I might be remembering it wrong; it might be that $\mathscr{L}$ is locally constant if and only if for any covering map (locally trivial etale map) $p: E \to X$ that $p^{-1} \mathscr{L}$ is a constant sheaf.
Anyway, if this statement is correct, does anyone happen to know of a reference for it?
This is true, but this is in fact an obvious statement.
If you require only that $p$ is a local homeomorphism, then $p:\coprod U_i\rightarrow X$ works (where the $U_i$ is an open covering which trivializes $\mathcal{L}$).
If you want that $p$ is a covering map, you need some condition on $X$, namely that $X$ has a universal cover. Then $p:\tilde{X}\rightarrow X$ works (every locally constant sheaf on a simply connected space is constant).
Of course, you cannot replace "there exist" by "for all" as you seem to suggest.

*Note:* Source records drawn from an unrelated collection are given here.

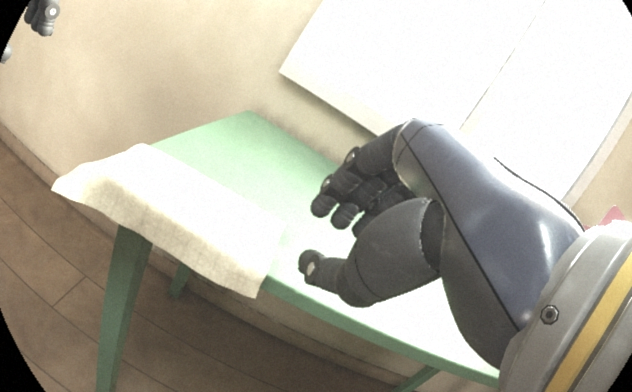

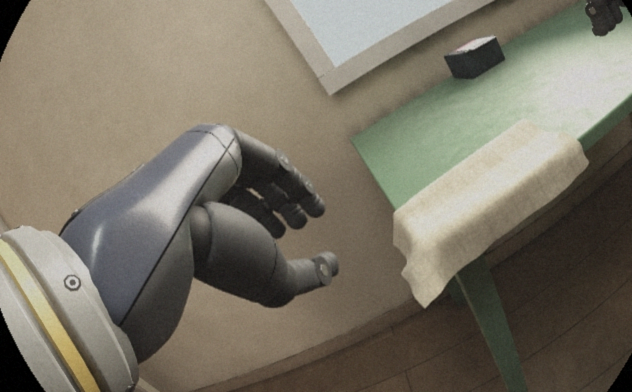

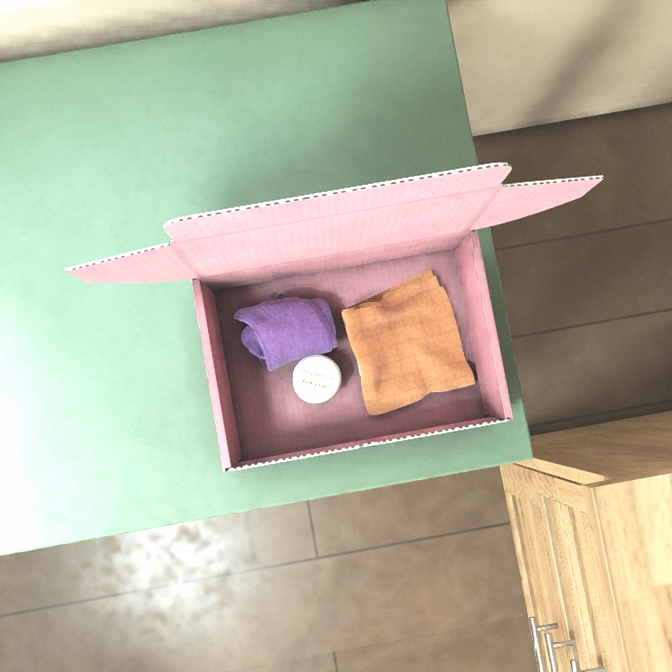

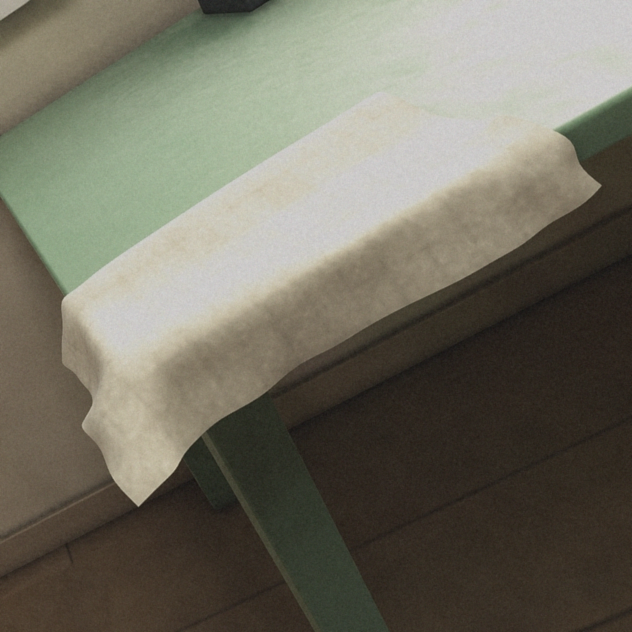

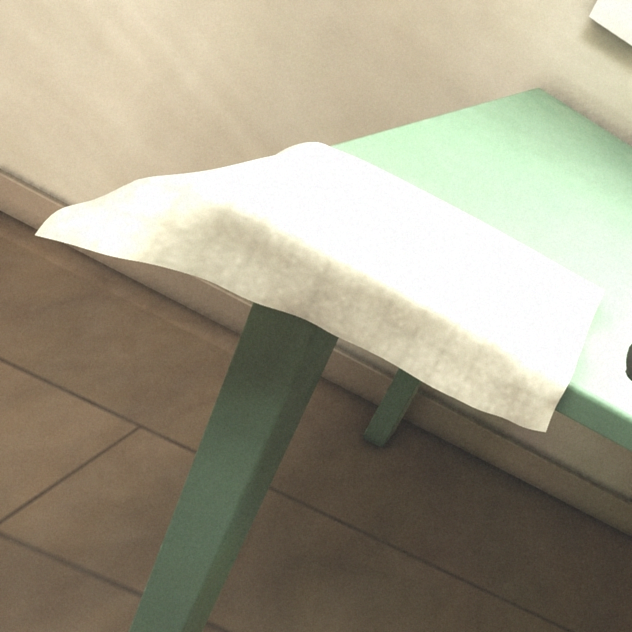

Conversely, if there exist a local homeomorphism $p:Y\rightarrow X$ (for example a covering map), then $Y$ is covered by open subset $V_i$ such that $p:V_i\overset{\sim}\rightarrow U_i$ is an homeomorphism. Thus, $\mathcal{L}$ is constant on the $U_i$'s (because its inverse images on the $V_i$'s are constant) so $\mathcal{L}$ is locally constant.